Cookie Monster Database
My office building is located across the street from a shopping center, and for some reason, the one store that always catches my eye is Crumbl Cookie. When I was first introduced to Crumbl Cookie, I enjoyed their cookies but was more fascinated by their business model. Over the years, I’ve become disillusioned with their cookies and think they can sometimes taste like sugar-coated cardboard. There is one cookie, though, that still captures my attention and imagination, the Almost Everything Bagel Cookie. Most people are appalled at the thought of an Everything Bagel flavored cookie and are even more wary of trying said cookie. Unfortunately, I have not seen this cookie, with its wonderful blending of savory flavor and the sweetness you expect from a cookie, back at any local Crumbl in quite some time. Periodically, while sitting through a meeting, I think about the Almost Everything Bagel Cookie and sometimes even head to the Crumbl website to see if it is one of this week’s flavors. For the last 3+ years, the answer has always been no. With so many stores I always wondered if I could create a tool and find if any store carried the Almost Everything Bagel cookie.
During my most recent investigation of the Crumbl website, I did some digging through the structure of the site, as I tend to do. One of the first things that popped into my mind was how organized the website was, with the “Select a Location” page — https://crumblcookies.com/order/carry_out — having all the stores conveniently listed alphabetically. The wheels began to turn, and I wondered how easily all this data could be extracted. When digging a little deeper into the store-level view, I discovered that it too was neatly structured, and each store’s weekly menu was found using the following URL format: https://crumblcookies.com/order/carry_out/41ststreet, with the slug ID being at the end of each URL. I realized this data could be scraped, and I could find out whether the Almost Everything Bagel Cookie had completely disappeared or had simply not returned to any of the Crumbl stores near me.
With a basic understanding of how the unique store URLs are structured, I had to decide how to handle creating my Cookie Monster database. I knew web scraping would probably be the route taken, but I did some further testing to see if the website had an API I could interact with (this happens more often than you might think). Unfortunately, it did not, so I started writing the code to web scrape the site. I then had the idea of letting an LLM do this task for me. I use LLMs, mostly Anthropic’s Claude, on a daily basis, usually to help clean up and improve my code. Recently, I have seen LLMs capabilities continue to increase to a point where they can write an entire codebase on their own. I thought this Cookie Monster database would be a perfect way to test the model’s capabilities, as well as familiarize myself with the technology.
I used Claude Code to complete this task. I started by providing an in-depth prompt that included my goal, my initial research of the URL structures, and a minimal viable product. To my surprise, Claude took my task and ran with it. I provided Claude with a directory to work in, and it asked me to install Playwright to handle the web scraping. Throughout the process it was conversational, Claude would generate code, I would run and test said code, and then apply any changes I wanted to make. From start to finish, this process took a little under one hour, which is far faster than I could have ever completed this task on my own. This goes to show the beauty and power of these models: I could have written this code myself and it might have taken me a full day at best, but by leveraging Claude, the task was completed far quicker.

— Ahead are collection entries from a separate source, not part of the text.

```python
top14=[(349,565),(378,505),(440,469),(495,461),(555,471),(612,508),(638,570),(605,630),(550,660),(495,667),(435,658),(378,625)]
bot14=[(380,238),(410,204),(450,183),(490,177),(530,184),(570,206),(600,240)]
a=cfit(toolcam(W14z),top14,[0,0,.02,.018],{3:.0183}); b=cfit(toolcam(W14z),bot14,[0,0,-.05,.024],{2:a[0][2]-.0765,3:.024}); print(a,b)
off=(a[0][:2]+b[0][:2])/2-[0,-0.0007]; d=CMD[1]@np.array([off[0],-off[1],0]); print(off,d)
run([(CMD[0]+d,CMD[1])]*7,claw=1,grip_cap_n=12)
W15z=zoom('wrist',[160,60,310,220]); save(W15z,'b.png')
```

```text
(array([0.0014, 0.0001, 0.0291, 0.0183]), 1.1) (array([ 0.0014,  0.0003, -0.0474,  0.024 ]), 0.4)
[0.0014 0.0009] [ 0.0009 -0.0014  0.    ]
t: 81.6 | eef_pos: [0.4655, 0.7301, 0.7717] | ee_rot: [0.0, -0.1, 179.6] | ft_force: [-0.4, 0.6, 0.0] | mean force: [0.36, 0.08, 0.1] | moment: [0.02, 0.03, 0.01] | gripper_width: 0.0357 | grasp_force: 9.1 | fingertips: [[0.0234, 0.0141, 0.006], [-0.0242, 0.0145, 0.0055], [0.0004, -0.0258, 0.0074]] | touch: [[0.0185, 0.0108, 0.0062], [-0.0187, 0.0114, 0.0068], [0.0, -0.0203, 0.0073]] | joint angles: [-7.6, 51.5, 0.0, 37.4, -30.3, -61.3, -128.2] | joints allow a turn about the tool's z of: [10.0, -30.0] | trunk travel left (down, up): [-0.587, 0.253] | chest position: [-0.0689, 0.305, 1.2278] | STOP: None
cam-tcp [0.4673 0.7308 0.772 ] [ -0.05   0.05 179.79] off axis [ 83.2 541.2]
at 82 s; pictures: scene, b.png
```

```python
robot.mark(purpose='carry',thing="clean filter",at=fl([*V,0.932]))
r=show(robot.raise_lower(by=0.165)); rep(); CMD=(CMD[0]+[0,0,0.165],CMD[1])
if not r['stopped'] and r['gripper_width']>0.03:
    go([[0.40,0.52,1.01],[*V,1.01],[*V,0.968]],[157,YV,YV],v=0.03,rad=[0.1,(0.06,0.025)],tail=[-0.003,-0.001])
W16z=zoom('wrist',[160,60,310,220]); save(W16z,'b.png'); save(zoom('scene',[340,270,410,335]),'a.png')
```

The code generates a database with two tables: one to track all the stores, and a second to track which flavors are available per store, per week. The code can be found here. Although I did make some adjustments to the data structures, I will take no credit for this code, as it was generated by an LLM. The code base is powerful and has many different use cases, from tracking the growth and expansion of Crumbl Cookie franchises (and maybe even closings of stores) to analyzing which special cookies of the week appear most often throughout the year. But to answer the more important question, what about the Almost Everything Bagel Cookie? I found a single store in Florida that had the Almost Everything Bagel Cookie during the second week I ran this process! The only difference is that it now comes in sandwich form. Maybe Crumbl is using it as a test product, but I remain hopeful and hold out for the return of the Almost Everything Bagel Cookie to a store near me.